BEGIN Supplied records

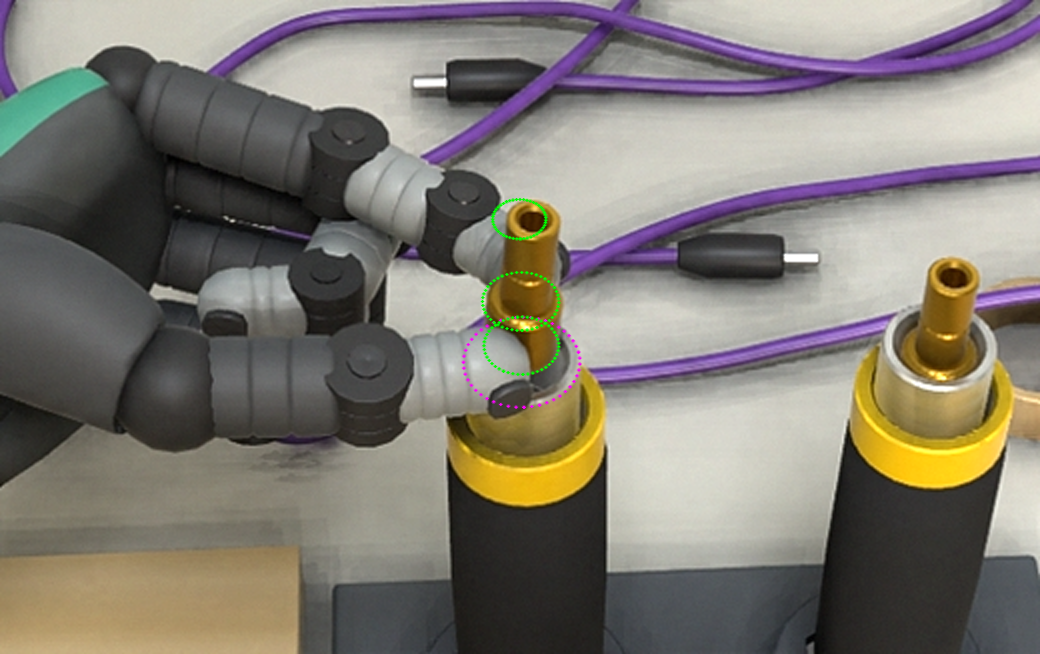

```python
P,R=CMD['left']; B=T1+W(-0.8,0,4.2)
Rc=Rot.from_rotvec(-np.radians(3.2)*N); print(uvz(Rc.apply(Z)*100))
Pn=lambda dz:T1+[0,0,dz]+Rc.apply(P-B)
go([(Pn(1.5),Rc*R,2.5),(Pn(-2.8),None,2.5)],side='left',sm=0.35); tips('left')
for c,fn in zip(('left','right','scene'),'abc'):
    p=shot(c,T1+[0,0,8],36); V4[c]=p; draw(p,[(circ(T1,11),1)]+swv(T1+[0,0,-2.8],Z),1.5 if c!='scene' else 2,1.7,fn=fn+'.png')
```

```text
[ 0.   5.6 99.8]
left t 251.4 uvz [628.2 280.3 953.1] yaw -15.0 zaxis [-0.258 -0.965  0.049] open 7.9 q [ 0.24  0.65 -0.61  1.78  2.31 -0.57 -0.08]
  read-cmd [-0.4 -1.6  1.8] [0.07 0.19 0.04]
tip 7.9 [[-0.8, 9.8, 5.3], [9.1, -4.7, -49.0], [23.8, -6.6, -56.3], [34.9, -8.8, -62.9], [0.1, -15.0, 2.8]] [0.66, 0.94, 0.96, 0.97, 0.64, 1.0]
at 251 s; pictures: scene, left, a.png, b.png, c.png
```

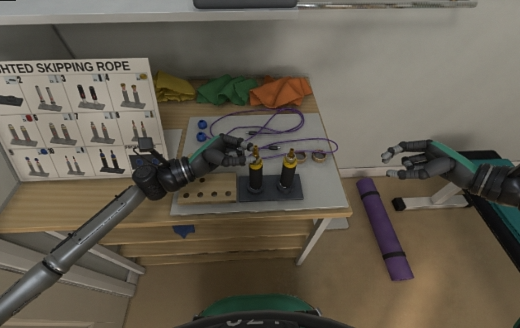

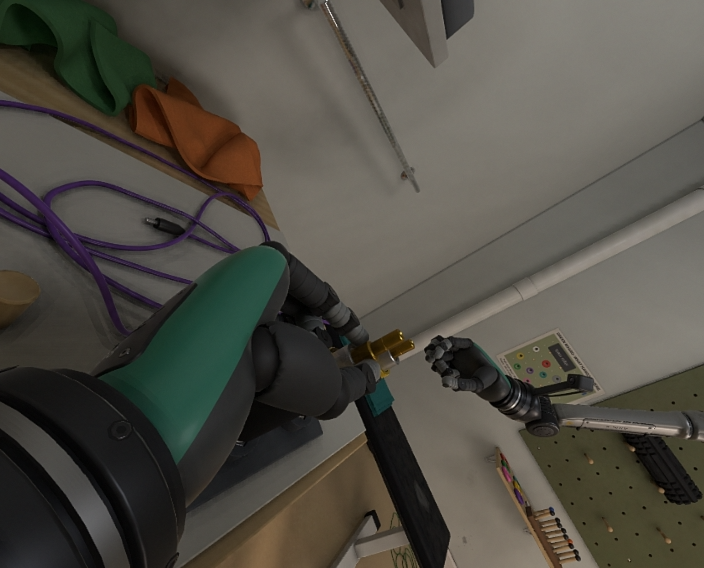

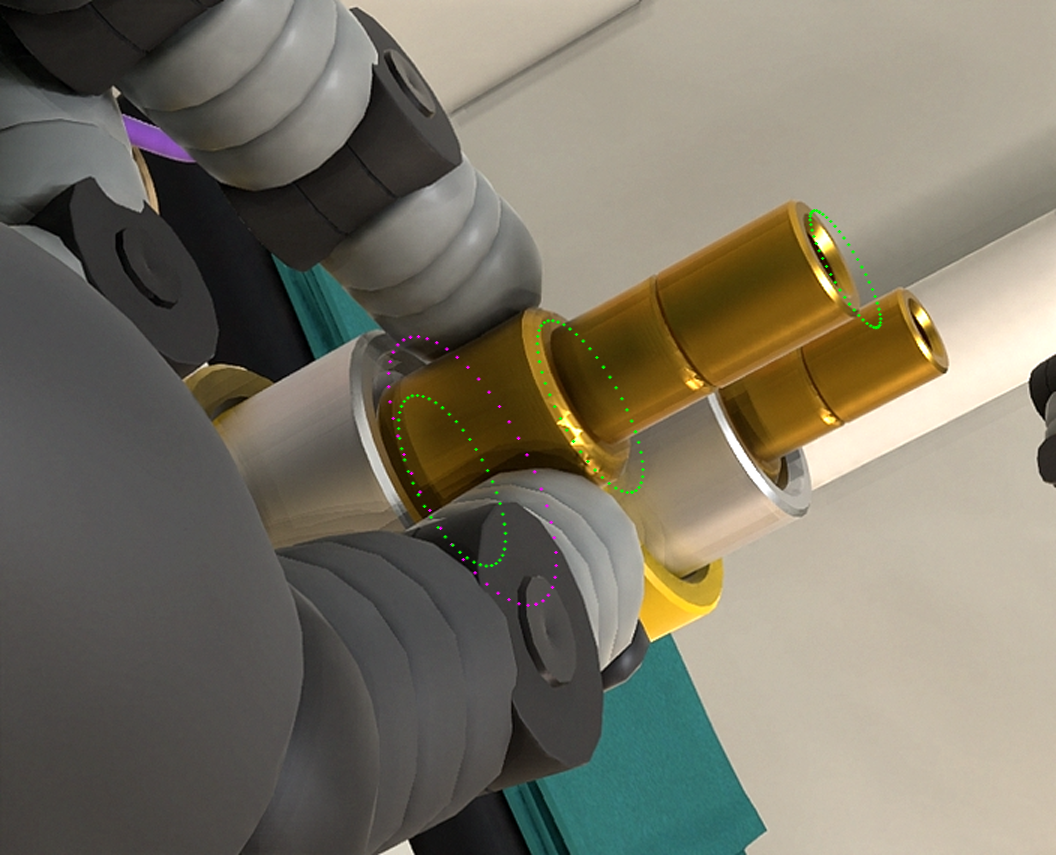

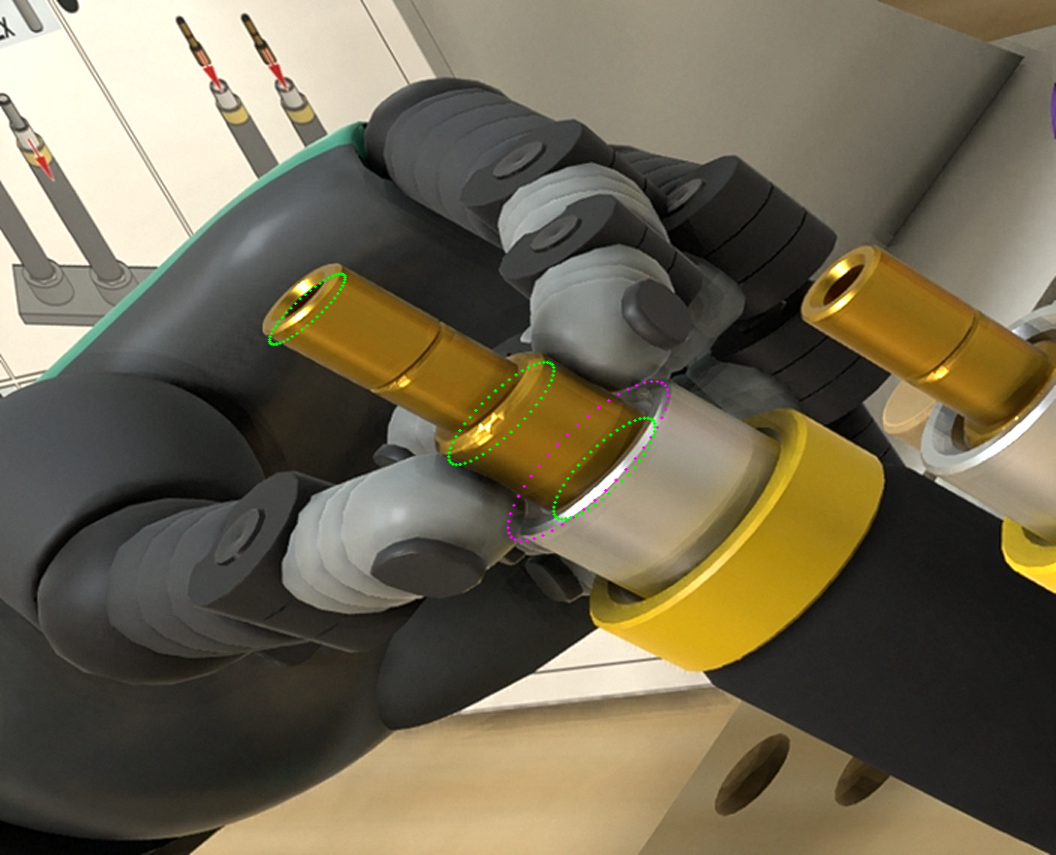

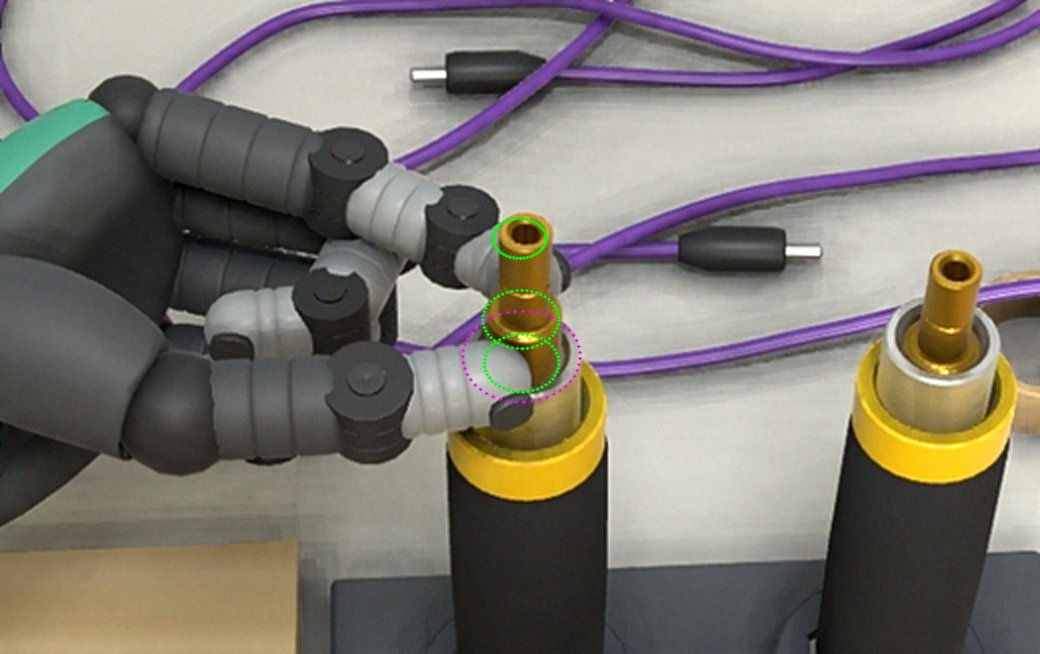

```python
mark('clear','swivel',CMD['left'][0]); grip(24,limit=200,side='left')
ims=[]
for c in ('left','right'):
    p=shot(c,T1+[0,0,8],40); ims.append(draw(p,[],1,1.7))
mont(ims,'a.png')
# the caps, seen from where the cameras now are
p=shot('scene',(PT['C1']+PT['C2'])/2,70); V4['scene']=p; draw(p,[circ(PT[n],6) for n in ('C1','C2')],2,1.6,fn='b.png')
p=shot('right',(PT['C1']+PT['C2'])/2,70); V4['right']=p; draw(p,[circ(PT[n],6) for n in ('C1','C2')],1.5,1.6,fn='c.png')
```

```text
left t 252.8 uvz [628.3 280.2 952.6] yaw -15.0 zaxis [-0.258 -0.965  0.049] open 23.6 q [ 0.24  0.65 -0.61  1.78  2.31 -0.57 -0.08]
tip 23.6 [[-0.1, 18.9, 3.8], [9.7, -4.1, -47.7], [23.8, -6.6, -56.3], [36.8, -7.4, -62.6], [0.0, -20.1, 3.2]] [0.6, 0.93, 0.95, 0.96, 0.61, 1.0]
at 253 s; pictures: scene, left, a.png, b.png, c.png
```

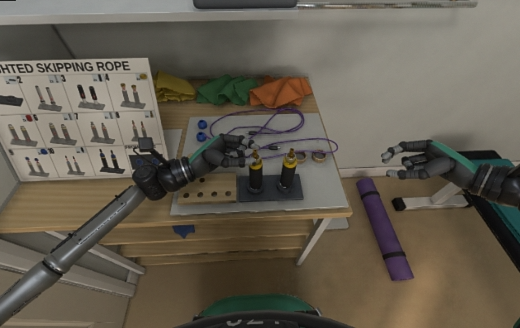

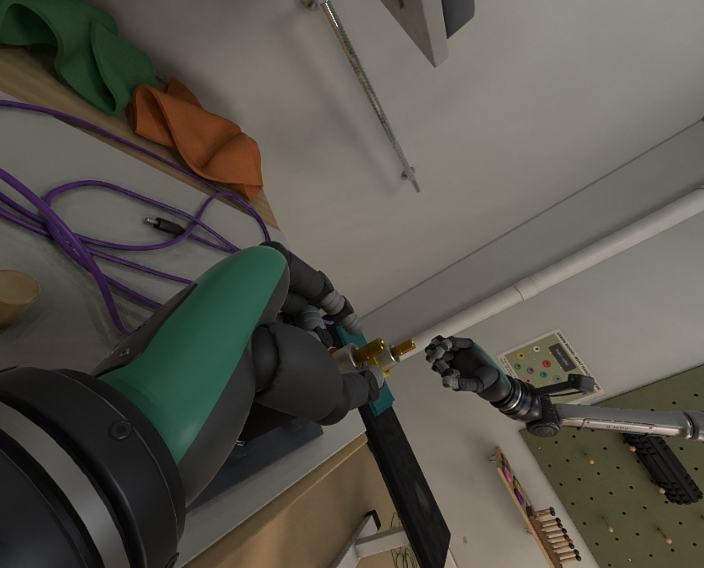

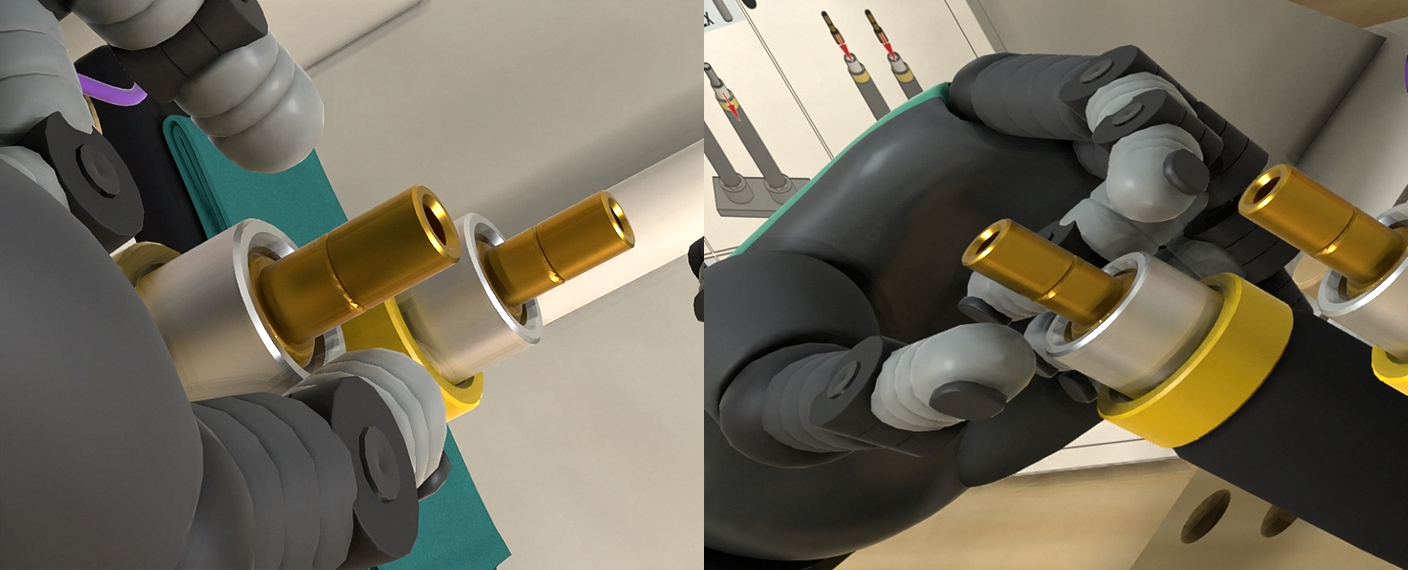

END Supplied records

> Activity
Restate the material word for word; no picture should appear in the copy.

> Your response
```python
P,R=CMD['left']; B=T1+W(-0.8,0,4.2)
Rc=Rot.from_rotvec(-np.radians(3.2)*N); print(uvz(Rc.apply(Z)*100))
Pn=lambda dz:T1+[0,0,dz]+Rc.apply(P-B)
go([(Pn(1.5),Rc*R,2.5),(Pn(-2.8),None,2.5)],side='left',sm=0.35); tips('left')
for c,fn in zip(('left','right','scene'),'abc'):
    p=shot(c,T1+[0,0,8],36); V4[c]=p; draw(p,[(circ(T1,11),1)]+swv(T1+[0,0,-2.8],Z),1.5 if c!='scene' else 2,1.7,fn=fn+'.png')
```

```text
[ 0.   5.6 99.8]
left t 251.4 uvz [628.2 280.3 953.1] yaw -15.0 zaxis [-0.258 -0.965  0.049] open 7.9 q [ 0.24  0.65 -0.61  1.78  2.31 -0.57 -0.08]
  read-cmd [-0.4 -1.6  1.8] [0.07 0.19 0.04]
tip 7.9 [[-0.8, 9.8, 5.3], [9.1, -4.7, -49.0], [23.8, -6.6, -56.3], [34.9, -8.8, -62.9], [0.1, -15.0, 2.8]] [0.66, 0.94, 0.96, 0.97, 0.64, 1.0]
at 251 s; pictures: scene, left, a.png, b.png, c.png
```






```python
mark('clear','swivel',CMD['left'][0]); grip(24,limit=200,side='left')
ims=[]
for c in ('left','right'):
    p=shot(c,T1+[0,0,8],40); ims.append(draw(p,[],1,1.7))
mont(ims,'a.png')
# the caps, seen from where the cameras now are
p=shot('scene',(PT['C1']+PT['C2'])/2,70); V4['scene']=p; draw(p,[circ(PT[n],6) for n in ('C1','C2')],2,1.6,fn='b.png')
p=shot('right',(PT['C1']+PT['C2'])/2,70); V4['right']=p; draw(p,[circ(PT[n],6) for n in ('C1','C2')],1.5,1.6,fn='c.png')
```

```text
left t 252.8 uvz [628.3 280.2 952.6] yaw -15.0 zaxis [-0.258 -0.965  0.049] open 23.6 q [ 0.24  0.65 -0.61  1.78  2.31 -0.57 -0.08]
tip 23.6 [[-0.1, 18.9, 3.8], [9.7, -4.1, -47.7], [23.8, -6.6, -56.3], [36.8, -7.4, -62.6], [0.0, -20.1, 3.2]] [0.6, 0.93, 0.95, 0.96, 0.61, 1.0]
at 253 s; pictures: scene, left, a.png, b.png, c.png
```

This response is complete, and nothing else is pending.